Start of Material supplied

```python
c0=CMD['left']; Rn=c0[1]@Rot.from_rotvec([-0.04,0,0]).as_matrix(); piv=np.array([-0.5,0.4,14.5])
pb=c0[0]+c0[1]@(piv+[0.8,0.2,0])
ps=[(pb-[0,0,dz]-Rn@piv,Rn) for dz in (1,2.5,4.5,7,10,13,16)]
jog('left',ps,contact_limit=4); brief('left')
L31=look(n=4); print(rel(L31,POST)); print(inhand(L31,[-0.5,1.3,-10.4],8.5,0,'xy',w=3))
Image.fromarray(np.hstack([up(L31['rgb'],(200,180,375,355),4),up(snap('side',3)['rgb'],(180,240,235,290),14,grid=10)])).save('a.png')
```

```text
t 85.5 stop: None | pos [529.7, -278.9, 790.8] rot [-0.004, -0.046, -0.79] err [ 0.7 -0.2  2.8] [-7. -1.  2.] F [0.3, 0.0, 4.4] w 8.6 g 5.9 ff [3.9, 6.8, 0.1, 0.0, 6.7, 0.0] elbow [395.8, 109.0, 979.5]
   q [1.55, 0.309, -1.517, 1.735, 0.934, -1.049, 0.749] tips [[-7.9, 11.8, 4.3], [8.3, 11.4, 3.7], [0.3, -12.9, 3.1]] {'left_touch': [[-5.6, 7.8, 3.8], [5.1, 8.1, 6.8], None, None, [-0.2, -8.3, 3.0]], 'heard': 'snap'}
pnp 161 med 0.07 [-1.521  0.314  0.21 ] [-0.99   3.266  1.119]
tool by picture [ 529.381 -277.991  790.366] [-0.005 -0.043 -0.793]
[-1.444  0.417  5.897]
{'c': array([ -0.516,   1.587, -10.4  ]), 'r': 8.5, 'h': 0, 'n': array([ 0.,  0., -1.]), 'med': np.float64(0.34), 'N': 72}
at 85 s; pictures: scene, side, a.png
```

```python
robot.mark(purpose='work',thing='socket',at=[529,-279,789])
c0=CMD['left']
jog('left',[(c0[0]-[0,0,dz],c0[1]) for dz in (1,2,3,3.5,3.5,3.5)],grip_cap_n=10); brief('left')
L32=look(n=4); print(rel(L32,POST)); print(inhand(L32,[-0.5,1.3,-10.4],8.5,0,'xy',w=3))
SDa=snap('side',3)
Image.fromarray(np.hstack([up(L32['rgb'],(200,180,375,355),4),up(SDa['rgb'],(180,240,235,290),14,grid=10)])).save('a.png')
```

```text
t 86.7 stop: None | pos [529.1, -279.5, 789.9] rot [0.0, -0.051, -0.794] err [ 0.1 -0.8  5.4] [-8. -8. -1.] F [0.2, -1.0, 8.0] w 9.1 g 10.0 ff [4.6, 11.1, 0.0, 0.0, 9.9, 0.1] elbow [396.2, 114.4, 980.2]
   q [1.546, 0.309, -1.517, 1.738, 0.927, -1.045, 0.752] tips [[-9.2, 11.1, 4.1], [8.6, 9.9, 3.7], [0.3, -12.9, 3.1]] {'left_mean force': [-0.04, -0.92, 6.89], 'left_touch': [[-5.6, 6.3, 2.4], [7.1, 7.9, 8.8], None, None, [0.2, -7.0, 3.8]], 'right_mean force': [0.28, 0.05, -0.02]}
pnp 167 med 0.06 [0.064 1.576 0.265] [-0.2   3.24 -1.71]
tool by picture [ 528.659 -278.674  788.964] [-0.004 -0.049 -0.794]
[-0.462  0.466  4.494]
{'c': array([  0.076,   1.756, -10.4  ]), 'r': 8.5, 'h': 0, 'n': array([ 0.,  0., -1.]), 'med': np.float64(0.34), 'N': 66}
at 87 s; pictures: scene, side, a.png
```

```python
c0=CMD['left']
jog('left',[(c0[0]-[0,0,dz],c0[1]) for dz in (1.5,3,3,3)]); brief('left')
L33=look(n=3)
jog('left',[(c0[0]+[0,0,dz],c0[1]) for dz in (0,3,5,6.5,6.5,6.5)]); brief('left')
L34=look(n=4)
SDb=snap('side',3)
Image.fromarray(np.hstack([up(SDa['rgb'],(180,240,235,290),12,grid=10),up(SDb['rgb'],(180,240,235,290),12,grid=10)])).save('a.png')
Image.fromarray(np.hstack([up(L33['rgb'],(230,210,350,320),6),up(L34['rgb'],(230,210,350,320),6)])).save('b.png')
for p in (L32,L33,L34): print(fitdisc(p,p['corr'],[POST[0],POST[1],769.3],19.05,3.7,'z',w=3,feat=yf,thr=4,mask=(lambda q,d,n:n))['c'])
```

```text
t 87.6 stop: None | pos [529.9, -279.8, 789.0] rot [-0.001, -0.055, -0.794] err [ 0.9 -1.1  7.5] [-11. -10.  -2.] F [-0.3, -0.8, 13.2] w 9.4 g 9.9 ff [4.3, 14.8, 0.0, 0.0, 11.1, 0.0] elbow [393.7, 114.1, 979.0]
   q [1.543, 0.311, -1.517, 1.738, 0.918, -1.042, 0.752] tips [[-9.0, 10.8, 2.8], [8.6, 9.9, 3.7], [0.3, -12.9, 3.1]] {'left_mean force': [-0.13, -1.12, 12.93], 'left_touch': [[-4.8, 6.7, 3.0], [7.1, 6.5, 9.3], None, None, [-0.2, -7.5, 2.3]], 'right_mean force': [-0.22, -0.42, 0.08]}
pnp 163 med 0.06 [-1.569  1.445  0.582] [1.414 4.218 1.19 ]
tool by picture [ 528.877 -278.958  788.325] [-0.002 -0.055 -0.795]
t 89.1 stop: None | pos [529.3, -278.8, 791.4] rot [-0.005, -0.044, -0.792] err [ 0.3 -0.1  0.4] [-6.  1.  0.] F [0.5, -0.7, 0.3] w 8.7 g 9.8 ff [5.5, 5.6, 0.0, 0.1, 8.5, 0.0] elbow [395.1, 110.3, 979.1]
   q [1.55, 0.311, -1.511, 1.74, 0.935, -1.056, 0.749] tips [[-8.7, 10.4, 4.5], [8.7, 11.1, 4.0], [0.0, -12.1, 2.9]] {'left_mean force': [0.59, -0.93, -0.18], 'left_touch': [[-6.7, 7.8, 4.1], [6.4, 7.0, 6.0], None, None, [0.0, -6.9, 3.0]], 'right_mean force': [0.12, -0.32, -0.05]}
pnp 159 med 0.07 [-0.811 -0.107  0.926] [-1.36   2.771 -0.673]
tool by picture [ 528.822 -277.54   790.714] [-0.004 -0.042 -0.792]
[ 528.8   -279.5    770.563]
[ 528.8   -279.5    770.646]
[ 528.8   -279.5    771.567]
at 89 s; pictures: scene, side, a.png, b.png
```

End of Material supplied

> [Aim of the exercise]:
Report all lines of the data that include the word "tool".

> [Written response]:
tool by picture [ 529.381 -277.991  790.366] [-0.005 -0.043 -0.793]
tool by picture [ 528.659 -278.674  788.964] [-0.004 -0.049 -0.794]
tool by picture [ 528.877 -278.958  788.325] [-0.002 -0.055 -0.795]
tool by picture [ 528.822 -277.54   790.714] [-0.004 -0.042 -0.792]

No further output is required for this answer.